Само по себе возвращение в условия обычной жизни явилось для долголетнего узника нелегким психологическим испытанием. Он до того привык к стенам камеры, к решеткам, к охране, что, оказавшись впервые в парижской уличной толпе, испытал замешательство. В Париже Бланки встретился с историком Жюлем Мишле, который, конечно, поздравил его с освобождением. С каким-то смущением Бланки поблагодарил его, а затем признался, что ему страшно на воле. С удивлением и жалостью слушал Мишле рассказ Бланки о том, что ему чего-то недостает, что он спокойнее и увереннее чувствовал себя в тюрьме…
Бланки пристально вглядывался в окружающее и многого не узнавал. В самом деле, в его памяти еще жил тот Париж, картина которого так ярко нарисована в романах Бальзака. Теперь это был город Ругон-Маккаров Эмиля Золя. Бланки видит, как преобразилась столица внешне из-за строительного ажиотажа. Появилось множество новых роскошных зданий, уже были проложены широкие проспекты. Старый революционер сразу понял тайную мысль архитекторов: на таких широких и прямых улицах очень трудно строить, а особенно защищать баррикады.
Бланки давно уже не питал никаких иллюзий в отношении режима Второй империи. В отличие от «теоретика» Прудона, который еще в 1853 году продолжал надеяться, что диктаторская власть Луи Бонапарта может стать орудием социальной революции, Бланки, даже находясь в тюрьме, гораздо лучше ориентировался в обстановке и считал, что бонапартизм — это более богатый орлеанизм. Он писал из тюрьмы Бель-Иль, что «финансы царствуют, управляют, отчаянно играют на бирже, не боясь осуждения. Это окончательная коронация Ротшильда». Бланки верно угадал социальную природу империи. Он видел также и ее политический смысл: «Демократия рухнула с высоты своего самодовольства в пропасть, возможно, даже в гробницу». Но эти мысли, родившиеся в тюремной камере, все же оставались предположениями и догадками.

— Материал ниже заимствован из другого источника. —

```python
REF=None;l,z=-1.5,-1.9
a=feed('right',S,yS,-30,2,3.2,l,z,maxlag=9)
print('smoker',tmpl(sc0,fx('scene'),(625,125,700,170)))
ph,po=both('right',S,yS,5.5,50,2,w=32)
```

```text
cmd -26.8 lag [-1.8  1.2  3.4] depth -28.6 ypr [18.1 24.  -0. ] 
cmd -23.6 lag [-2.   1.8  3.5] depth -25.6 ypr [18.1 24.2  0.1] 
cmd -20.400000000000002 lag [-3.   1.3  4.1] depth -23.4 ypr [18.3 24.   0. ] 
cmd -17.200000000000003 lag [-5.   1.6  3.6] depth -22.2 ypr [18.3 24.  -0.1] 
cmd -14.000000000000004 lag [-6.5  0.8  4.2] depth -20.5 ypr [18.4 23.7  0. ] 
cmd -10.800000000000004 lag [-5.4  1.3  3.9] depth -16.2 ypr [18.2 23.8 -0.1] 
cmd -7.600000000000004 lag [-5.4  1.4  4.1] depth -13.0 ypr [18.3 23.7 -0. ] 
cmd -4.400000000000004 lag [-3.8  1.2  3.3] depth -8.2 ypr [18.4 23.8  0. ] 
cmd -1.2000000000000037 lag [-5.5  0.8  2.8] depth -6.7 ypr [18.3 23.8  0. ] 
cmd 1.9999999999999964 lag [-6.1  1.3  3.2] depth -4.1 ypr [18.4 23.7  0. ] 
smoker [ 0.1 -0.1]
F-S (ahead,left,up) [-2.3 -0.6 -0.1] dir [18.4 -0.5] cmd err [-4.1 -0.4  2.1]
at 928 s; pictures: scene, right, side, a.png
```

Иное дело — непосредственное восприятие изменений, которые Бланки видит теперь воочию. Город выглядит роскошнее, богаче, но он утратил дух фрондерства, оппозиции, которым прежде дышали сами мостовые Парижа. Нет призывных политических афиш. Ничто не напоминает о манифестациях студентов или рабочих, тем более о баррикадах времен Луи-Филиппа. Зато бросается в глаза всеобщая тяга к развлечениям. Тон задают сами власти. Париж теперь развлекается не политическими демонстрациями, а балами и карнавалами. Сам император появляется на них в костюме венецианского дожа, а императрица — в облике богини Дианы или Марии-Антуанетты. Чувствуется, что в Париже много внезапно разбогатевших людей. Гораздо в большей степени, чем при Гизо, осуществляется его призыв: обогащайтесь!
Конечно, это относится не ко всем. Жизненный уровень рабочих, несмотря на экономический и промышленный подъем, остается таким же, как двадцать лег назад. Но зато почти исчезла безработица. Работы даже слишком много, ибо рабочий день нисколько не уменьшился. Чтобы жить, надо тяжело трудиться. Нельзя было не заметить, что в Париже стали больше пить. Число винных лавок и пивных в городе дошло до 25 тысяч!
«Империя, — писал Эмиль Золя, — намеревалась превратить Париж в европейский притон. Горсточке авантюристов, укравших трон, нужно было царствование, полное авантюр, темных дел, продажных убеждений и продажных женщин, всеобщего дикого пьянства. И в городе, где еще не высохла кровь декабрьского переворота, росла, пока еще робкая, жажда безумных наслаждений, которая должна была превратить родину в палату для буйных помешанных — достойное место для прогнивших и обесчещенных наций».
Не чувствуется никакой политической оппозиции. Ведь все левые республиканцы сошли со сцены или живут в эмиграции. Вернувшись в Париж, Бланки впервые вынужден был признать: «Еще существуют отдельные изолированные революционеры. Но нет и следов революционной партии». Да и как может заявить о себе оппозиция? Печать находится под жестким контролем. Вообще заметно гораздо больше полицейских в мундирах. Кроме того, Бланки быстро понял, что за ним повсюду, как тень, ходит переодетый в гражданское платье агент.
Бланки пишет доктору Лакамбру: «Париж меня удручает! Какая апатия, какой упадок, какие изменения! Я с моими идеями революции, такими же жгучими, как некогда, похож на пришельца из другого мира, на призрак прошедших времен. Я провел здесь несколько дней, полных боли и гнева. Но я не потерял из-за этого надежды. Надо гальванизировать эти трупы, если они не хотят идти живыми».